Mud Pit 101: Welcome to the Spring Semester

I realize I have not updated this in awhile. I also realize that I have yet to finish my report on the Holy Land Experience nor have I reported on my first semester at LTSP or the start of my second. With a brand new schedule, five new classes, and a new travel schedule between NYC and Philadelphia, I have yet to figure out a study/work/church/family schedule that works for me yet. And I’m already behind in my reading (but just so). I will write more later but I would just like to say that I am enjoying the fact that the snow piles are finally melting and mud pits are filling the seminary campus. It almost feels as if spring is actually coming soon.

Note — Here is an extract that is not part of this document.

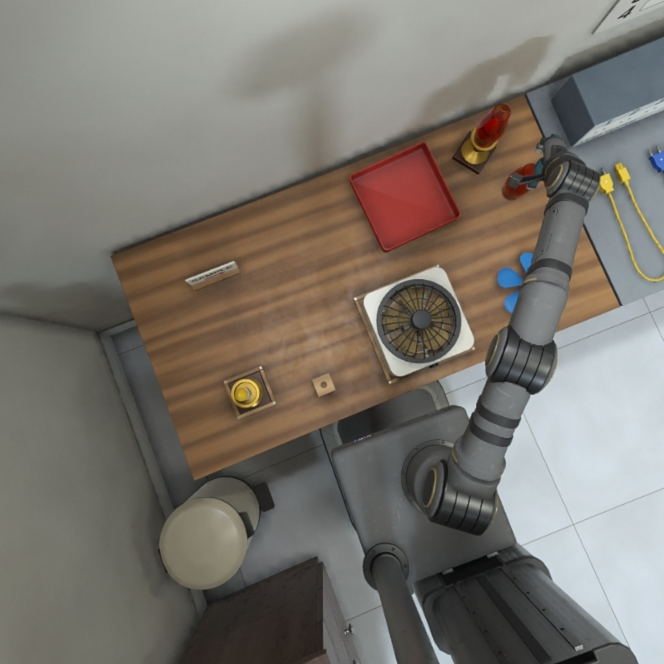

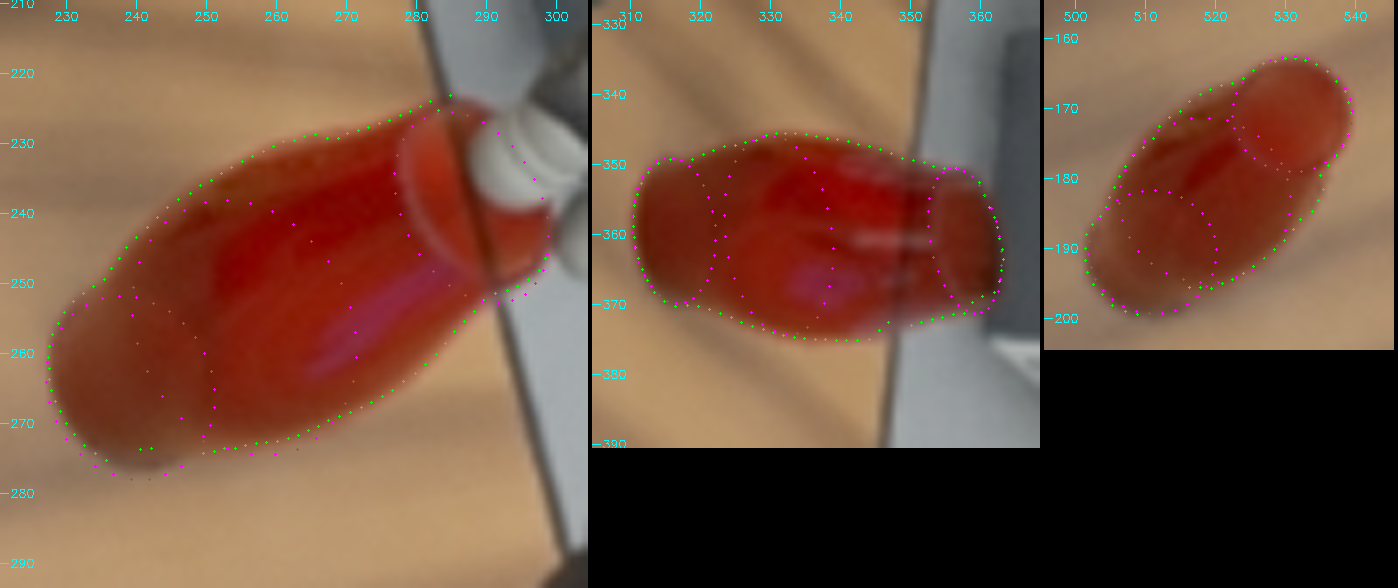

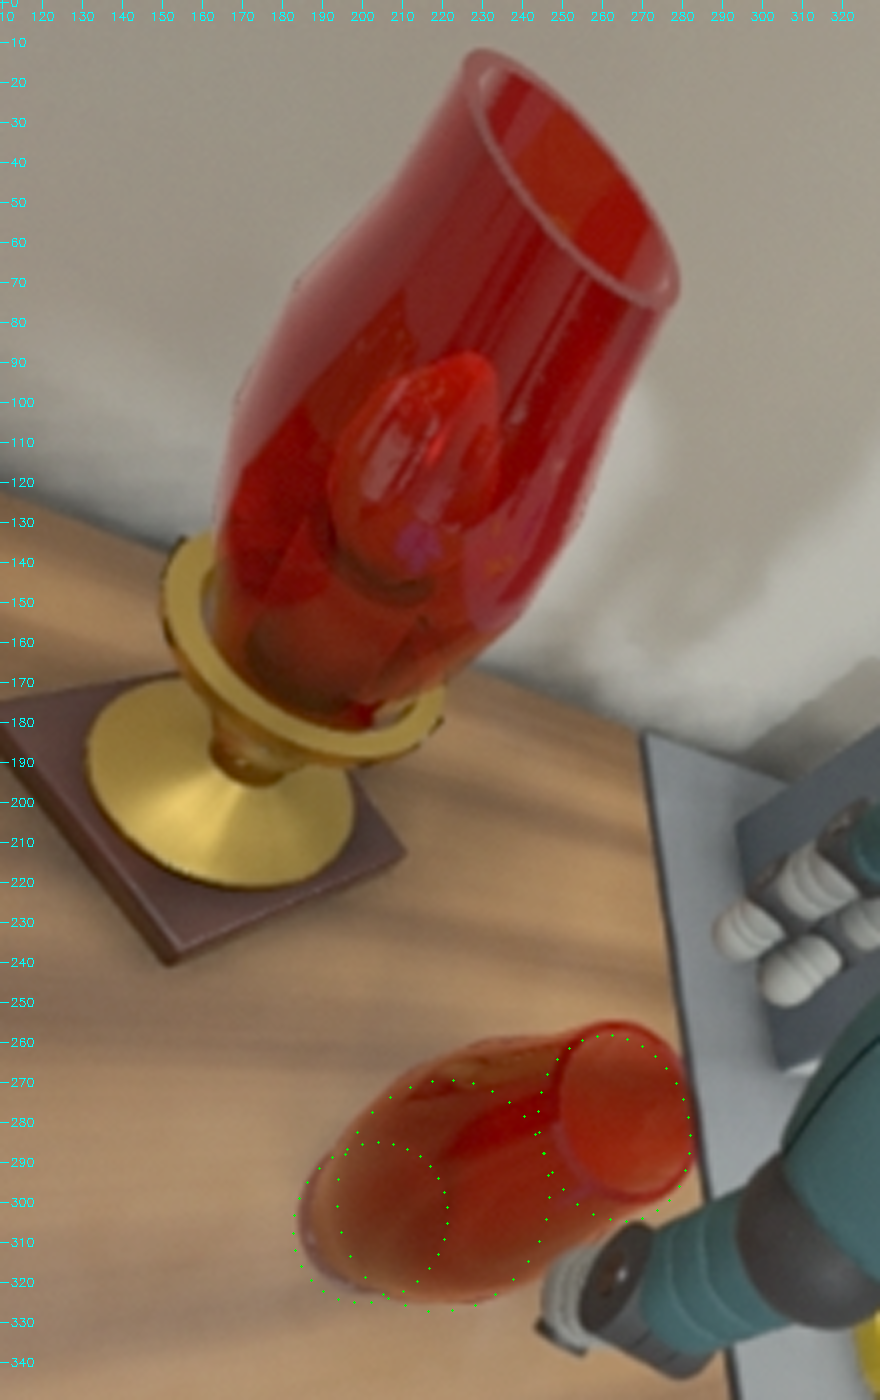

My first impression, however, of this new semester is that it will be harder than my last. I am in class quite a bit more, my responsibilities at my Field Experience site has increased, and the classes are quite a bit more challenging because we are covering areas of study that I am just not well grounded in. And I think one of the most obvious signs of this, in terms of language, is how often the phrase “in confirmation class, you did ” is used in sermons and in lectures. My first thought is always, always, “I never went to confirmation.” It’s a fun phrase that is used, usually, to ground the community in a common experience but it can also be a tad alienating. It highlights a common experience that I do not have. That is not necessarily a bad thing but it’s a reminder that I’m not just learning the language of scriptures, the language of theology, the language of pastoral care, but also the language of the “ideal” common Lutheran experience. And it’s an interesting experience especially when thought of in regard to doing ministry to people without that same faith language. It’s quite easy to get stuck in that language unconsciously. And I think I fall into that trap more than I should.